Youngblood hawke, p.21
Youngblood Hawke, page 21
"Well, if so, it's thanks to you, Georges."
Frieda said, "Is this the play about the little boy who commits murders?"
Carmian said bleakly, "Oh, you've read my play?"
"When Jock Maas was considering it. Terribly funny things in it, but I wonder whether death is a subject for comedy."
"The greatest, Frieda," Feydal said, hauling himself out of the armchair and proceeding to drink the second martini. He stood with his feet planted far apart, his belly bulging, the maroon pajamas drooping around his ankles. "But it must be treated with unerring taste. Le Malade Imaginaire, or that marvellous Mikado of Gilbert, a comic oratorio about death two hours long, and maybe the only indestructible stage piece in English after Shakespeare. And Falstaff. 'Who hath honor? He who died o' Wednesday.' And Chaplin, Chaplin was greatly funny only about death. On the verge of starvation eating a shoe, or walking down a Klondike trail with death close behind in the shape of a bear—" All at once Feydal put down the martini, imitated a waddling bear, and then impersonated Chaplin hurrying along. Hawke did not know how Feydal achieved it, but first he could see the bear, and then it seemed that the fat man melted into Chaplin, baggy pants, cane and all, and then became himself again. It was something he did with his eyes, mouth and hands. "Pierce now has two acts of a wildly funny play."
"I'll have three acts in a couple of weeks," Carmian said, with a spiteful glance at Hawke—and this was, Hawke realized, the first and only notice Pierce Carmian had taken of him—"providing I can find a place to work." The playwright hitched himself off into the bedroom, and the typewriter began clacking again.
Feydal said comfortably, lifting whole small fish out of the tureen of bouillabaisse into a plate, and pouring the rich brown soup over them, "Pierce is annoyed about the apartment. He's a spoiled child. I feel much better about letting you have it," he said to Hawke. "I gather you really need decent surroundings. Pierce has a perfectly good little flat in the village."
"This apartment?" Hawke blurted. "Me? It's impossible. I can't pay for it." He looked at Frieda in amazement. She only smiled.
"It's paid for, alas, I lease it by the year," Feydal said, greedily attacking the bouillabaisse, dripping soup on his pajamas. "You like the place, eh? High, quiet, airy even in July, I promise you."

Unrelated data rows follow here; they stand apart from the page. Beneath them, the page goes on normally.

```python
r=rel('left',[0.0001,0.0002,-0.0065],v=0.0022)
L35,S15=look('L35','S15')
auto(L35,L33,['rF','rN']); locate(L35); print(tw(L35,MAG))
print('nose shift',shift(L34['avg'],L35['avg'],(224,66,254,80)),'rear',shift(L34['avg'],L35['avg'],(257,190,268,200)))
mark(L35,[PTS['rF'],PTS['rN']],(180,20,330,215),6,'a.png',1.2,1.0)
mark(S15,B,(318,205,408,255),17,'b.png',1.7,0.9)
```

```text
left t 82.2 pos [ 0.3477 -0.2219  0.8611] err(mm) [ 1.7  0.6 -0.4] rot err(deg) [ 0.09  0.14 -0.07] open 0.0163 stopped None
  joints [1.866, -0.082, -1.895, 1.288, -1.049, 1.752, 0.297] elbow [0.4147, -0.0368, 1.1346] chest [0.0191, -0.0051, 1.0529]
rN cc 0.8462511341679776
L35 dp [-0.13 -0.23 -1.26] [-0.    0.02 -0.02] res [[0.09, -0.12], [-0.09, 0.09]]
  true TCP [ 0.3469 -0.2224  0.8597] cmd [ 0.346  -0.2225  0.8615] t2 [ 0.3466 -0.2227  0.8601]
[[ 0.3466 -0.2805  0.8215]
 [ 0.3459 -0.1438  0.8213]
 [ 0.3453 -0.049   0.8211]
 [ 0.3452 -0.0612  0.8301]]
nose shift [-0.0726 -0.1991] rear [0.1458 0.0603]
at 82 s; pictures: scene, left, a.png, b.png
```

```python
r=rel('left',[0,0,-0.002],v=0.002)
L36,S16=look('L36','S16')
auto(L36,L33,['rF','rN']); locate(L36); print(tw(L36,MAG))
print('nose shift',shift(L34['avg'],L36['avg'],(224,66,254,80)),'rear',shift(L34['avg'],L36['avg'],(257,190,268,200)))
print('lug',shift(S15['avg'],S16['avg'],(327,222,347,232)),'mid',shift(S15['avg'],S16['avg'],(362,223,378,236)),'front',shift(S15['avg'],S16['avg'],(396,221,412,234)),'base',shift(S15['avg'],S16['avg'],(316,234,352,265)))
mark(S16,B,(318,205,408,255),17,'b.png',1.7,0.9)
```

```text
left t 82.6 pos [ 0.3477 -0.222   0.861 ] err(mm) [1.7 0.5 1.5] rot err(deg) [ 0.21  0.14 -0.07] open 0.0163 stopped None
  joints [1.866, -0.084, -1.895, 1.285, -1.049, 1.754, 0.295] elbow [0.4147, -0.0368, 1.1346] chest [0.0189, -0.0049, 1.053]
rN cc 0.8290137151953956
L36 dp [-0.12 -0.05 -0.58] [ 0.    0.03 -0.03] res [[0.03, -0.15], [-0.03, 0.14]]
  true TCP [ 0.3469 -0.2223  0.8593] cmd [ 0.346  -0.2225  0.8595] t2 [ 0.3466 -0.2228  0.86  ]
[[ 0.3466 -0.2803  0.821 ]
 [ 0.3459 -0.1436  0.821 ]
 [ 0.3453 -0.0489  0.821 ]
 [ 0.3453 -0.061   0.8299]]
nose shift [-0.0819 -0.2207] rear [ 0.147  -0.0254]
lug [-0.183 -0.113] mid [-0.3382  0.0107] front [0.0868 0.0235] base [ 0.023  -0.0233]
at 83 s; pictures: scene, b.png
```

Hawke surveyed the room, seeing it now as a place for himself to live. Before he had had only a vague impression of comfort and wealth. But now he became aware of paintings which must be costly originals—mostly moderns, a Seurat and a black-and-white sketch by Picasso, but there were old things, a gold-haloed stiff saint on gray wood, a circular painting of a Madonna and child, somehow not incongruous—and every piece of furniture was handsome, none of it was bland hotel fittings. The view of Central Park, newly green, and its flanking tall buildings, was wonderful. "I can't possibly accept such a favor. If I could sub-lease a place like this I'd give an arm to be able to afford it, but—"
"But my dear Mr. Hawke I cannot sublease it. Nobody will lease an apartment in New York through the summer heat. Frieda tells me you need a place to lay your head for a month or two. My humble abode is yours. I expect a very high price. I expect a first exclusive look at the first play you write."
Hawke began to say, "I'm not planning any plays—" but Frieda struck in, speaking with a smile, but in a brisk tone. "Now Georges, none of that. That wasn't what we said on the telephone. You don't want this young man tying up a play he hasn't written yet."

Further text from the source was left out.